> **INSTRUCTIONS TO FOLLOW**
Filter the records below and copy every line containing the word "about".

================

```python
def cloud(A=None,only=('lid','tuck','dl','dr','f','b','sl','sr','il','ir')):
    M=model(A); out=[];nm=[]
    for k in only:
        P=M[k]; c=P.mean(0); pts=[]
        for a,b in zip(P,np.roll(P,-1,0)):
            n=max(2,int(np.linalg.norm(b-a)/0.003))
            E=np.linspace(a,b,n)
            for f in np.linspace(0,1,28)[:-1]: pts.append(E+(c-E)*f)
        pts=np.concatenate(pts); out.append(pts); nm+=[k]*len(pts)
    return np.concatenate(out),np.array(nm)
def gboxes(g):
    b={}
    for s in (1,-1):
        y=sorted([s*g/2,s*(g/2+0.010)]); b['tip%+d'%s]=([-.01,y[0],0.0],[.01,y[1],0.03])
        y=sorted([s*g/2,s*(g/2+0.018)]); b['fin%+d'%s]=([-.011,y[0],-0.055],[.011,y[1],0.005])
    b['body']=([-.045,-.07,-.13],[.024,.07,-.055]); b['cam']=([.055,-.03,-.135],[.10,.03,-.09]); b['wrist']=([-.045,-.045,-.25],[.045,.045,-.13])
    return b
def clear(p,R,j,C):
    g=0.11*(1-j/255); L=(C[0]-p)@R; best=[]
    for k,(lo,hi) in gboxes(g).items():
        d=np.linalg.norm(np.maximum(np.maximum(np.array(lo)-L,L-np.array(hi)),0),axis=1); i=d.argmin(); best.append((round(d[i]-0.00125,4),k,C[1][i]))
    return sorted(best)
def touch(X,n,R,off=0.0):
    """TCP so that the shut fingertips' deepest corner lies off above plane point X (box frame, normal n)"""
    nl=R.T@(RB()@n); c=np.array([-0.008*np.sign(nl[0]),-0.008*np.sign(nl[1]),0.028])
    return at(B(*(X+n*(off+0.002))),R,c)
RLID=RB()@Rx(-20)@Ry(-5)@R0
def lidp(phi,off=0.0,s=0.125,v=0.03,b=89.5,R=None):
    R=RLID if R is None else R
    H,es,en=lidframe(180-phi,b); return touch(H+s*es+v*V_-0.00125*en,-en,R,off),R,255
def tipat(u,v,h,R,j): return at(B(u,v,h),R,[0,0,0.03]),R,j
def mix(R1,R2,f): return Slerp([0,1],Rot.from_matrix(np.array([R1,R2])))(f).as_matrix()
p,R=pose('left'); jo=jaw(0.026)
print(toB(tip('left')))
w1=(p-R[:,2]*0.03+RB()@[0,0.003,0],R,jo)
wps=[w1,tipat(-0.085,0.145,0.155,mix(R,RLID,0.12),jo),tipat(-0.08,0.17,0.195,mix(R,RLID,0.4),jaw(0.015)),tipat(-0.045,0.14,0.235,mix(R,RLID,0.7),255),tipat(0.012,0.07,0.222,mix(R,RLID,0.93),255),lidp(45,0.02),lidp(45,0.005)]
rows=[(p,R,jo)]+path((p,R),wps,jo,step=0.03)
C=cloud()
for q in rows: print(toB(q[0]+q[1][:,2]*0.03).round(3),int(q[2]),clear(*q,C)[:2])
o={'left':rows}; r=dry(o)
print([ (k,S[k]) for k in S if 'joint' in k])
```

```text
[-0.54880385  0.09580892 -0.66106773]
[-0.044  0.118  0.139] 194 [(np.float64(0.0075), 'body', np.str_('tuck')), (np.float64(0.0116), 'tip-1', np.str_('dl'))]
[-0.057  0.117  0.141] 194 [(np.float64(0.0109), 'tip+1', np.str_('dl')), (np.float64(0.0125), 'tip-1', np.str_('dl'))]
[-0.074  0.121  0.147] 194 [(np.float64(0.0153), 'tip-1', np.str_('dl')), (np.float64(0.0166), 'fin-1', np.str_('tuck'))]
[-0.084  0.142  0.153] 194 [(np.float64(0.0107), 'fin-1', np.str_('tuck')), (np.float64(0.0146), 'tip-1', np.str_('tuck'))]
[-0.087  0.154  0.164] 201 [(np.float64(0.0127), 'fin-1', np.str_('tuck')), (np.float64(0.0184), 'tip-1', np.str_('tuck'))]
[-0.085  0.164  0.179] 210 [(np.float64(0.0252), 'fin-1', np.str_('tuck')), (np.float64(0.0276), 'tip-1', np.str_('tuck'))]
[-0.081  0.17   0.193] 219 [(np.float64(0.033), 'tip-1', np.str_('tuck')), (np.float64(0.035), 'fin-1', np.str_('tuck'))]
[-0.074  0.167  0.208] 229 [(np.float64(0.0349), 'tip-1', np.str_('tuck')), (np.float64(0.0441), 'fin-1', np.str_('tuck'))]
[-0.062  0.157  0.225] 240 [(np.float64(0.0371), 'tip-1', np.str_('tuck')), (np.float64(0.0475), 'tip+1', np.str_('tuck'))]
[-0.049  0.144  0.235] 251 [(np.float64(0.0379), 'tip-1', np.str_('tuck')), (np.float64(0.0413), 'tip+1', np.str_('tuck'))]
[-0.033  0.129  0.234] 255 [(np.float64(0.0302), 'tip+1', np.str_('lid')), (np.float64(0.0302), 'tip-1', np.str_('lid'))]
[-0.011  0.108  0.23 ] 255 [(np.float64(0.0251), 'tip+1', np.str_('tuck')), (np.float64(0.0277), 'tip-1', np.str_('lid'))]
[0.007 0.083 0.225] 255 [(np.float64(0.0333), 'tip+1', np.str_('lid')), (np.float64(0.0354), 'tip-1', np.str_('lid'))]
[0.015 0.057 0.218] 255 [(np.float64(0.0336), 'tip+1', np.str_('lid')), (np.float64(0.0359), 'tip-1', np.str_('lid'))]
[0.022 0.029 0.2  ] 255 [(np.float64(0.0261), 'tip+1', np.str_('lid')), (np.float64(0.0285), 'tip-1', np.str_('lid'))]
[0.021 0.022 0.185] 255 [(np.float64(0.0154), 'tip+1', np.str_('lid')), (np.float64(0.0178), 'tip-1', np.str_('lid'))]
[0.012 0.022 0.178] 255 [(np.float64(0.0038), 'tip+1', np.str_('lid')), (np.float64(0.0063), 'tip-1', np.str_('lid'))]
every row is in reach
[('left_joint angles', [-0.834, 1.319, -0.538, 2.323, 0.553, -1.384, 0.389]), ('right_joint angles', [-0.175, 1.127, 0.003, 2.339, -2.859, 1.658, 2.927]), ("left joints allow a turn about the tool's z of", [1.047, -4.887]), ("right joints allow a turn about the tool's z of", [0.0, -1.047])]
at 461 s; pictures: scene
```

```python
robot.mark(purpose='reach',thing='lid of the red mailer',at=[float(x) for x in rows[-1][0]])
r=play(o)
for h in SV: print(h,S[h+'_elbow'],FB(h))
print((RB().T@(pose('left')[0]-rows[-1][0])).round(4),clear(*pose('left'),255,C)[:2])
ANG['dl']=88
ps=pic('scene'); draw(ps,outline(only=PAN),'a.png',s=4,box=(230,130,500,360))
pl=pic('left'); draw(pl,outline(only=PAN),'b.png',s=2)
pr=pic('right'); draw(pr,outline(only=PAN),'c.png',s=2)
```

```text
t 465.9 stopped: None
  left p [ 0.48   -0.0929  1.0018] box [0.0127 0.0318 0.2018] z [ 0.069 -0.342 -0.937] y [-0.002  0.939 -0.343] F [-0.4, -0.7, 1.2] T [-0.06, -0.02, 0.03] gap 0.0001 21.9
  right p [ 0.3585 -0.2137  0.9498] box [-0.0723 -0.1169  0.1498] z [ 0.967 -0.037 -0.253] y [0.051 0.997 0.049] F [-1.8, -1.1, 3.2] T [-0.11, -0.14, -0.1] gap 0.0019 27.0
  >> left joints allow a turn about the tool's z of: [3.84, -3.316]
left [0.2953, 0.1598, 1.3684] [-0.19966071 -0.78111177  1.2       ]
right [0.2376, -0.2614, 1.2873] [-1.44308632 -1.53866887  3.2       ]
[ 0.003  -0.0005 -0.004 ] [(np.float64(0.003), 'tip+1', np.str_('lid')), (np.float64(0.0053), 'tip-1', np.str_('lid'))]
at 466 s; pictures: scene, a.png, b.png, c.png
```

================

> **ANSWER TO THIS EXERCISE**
[('left_joint angles', [-0.834, 1.319, -0.538, 2.323, 0.553, -1.384, 0.389]), ('right_joint angles', [-0.175, 1.127, 0.003, 2.339, -2.859, 1.658, 2.927]), ("left joints allow a turn about the tool's z of", [1.047, -4.887]), ("right joints allow a turn about the tool's z of", [0.0, -1.047])]
  >> left joints allow a turn about the tool's z of: [3.84, -3.316]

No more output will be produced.